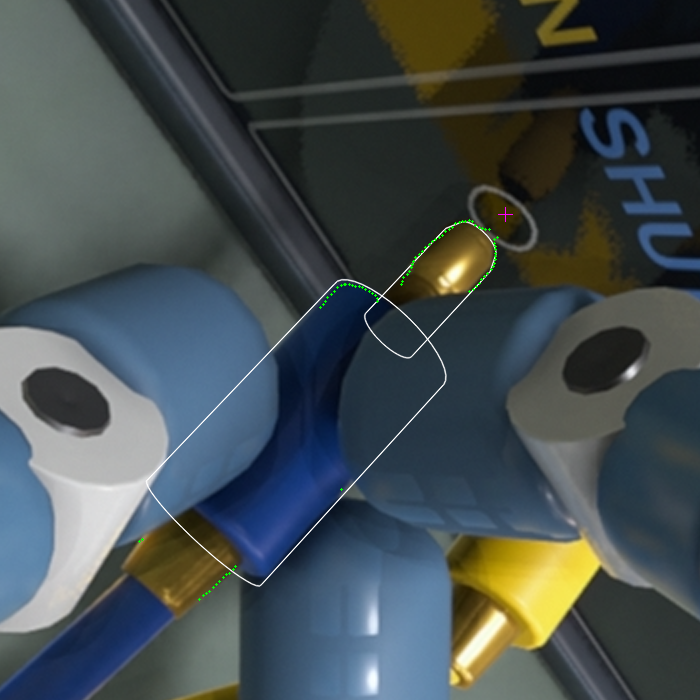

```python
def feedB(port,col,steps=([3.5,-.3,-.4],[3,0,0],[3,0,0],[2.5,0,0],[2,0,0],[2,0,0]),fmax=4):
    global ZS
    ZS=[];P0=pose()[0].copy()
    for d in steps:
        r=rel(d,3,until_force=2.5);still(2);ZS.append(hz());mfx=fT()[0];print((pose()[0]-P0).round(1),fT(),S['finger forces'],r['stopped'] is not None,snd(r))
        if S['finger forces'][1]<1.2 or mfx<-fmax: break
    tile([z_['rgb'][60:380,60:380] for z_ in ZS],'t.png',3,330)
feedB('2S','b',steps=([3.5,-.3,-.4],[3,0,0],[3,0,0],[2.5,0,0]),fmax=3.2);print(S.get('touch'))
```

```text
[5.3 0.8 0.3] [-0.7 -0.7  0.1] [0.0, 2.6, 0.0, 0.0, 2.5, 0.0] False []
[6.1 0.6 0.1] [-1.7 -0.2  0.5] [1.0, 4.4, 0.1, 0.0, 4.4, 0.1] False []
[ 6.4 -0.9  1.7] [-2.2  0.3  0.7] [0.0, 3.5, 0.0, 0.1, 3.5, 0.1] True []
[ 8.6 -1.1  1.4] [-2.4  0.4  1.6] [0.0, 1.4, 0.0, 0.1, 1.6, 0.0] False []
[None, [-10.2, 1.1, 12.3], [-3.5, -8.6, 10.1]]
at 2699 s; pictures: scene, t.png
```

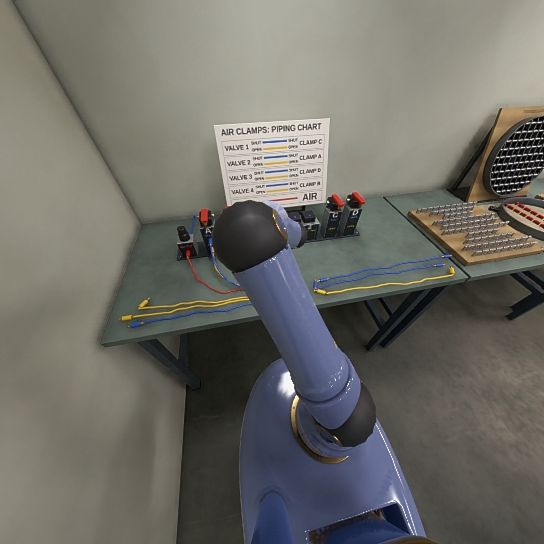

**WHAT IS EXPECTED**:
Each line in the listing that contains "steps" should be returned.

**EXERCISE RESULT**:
def feedB(port,col,steps=([3.5,-.3,-.4],[3,0,0],[3,0,0],[2.5,0,0],[2,0,0],[2,0,0]),fmax=4):
    for d in steps:
feedB('2S','b',steps=([3.5,-.3,-.4],[3,0,0],[3,0,0],[2.5,0,0]),fmax=3.2);print(S.get('touch'))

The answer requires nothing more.